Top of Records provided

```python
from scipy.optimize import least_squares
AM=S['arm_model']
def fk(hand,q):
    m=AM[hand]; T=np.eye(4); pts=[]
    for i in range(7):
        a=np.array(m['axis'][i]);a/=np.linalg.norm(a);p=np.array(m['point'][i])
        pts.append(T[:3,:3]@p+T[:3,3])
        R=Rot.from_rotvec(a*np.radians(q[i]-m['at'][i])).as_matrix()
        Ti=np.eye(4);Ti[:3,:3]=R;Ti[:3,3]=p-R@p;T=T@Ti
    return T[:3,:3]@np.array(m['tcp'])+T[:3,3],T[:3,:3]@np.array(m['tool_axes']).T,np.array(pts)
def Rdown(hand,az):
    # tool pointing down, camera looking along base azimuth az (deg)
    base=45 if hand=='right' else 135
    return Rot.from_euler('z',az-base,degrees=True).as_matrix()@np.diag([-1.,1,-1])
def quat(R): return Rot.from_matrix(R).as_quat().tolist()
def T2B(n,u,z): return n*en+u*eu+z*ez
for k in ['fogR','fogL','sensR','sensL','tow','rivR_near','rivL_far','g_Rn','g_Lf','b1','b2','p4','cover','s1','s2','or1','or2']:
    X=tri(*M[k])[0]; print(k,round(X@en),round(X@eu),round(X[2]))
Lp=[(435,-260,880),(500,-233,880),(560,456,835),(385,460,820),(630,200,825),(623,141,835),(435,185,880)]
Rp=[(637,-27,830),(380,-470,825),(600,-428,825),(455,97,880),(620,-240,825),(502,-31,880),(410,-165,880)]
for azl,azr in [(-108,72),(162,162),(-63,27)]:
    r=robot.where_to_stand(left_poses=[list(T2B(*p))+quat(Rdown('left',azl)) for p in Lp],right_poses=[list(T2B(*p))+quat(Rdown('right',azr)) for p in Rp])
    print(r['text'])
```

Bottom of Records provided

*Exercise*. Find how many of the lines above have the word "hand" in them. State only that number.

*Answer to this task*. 4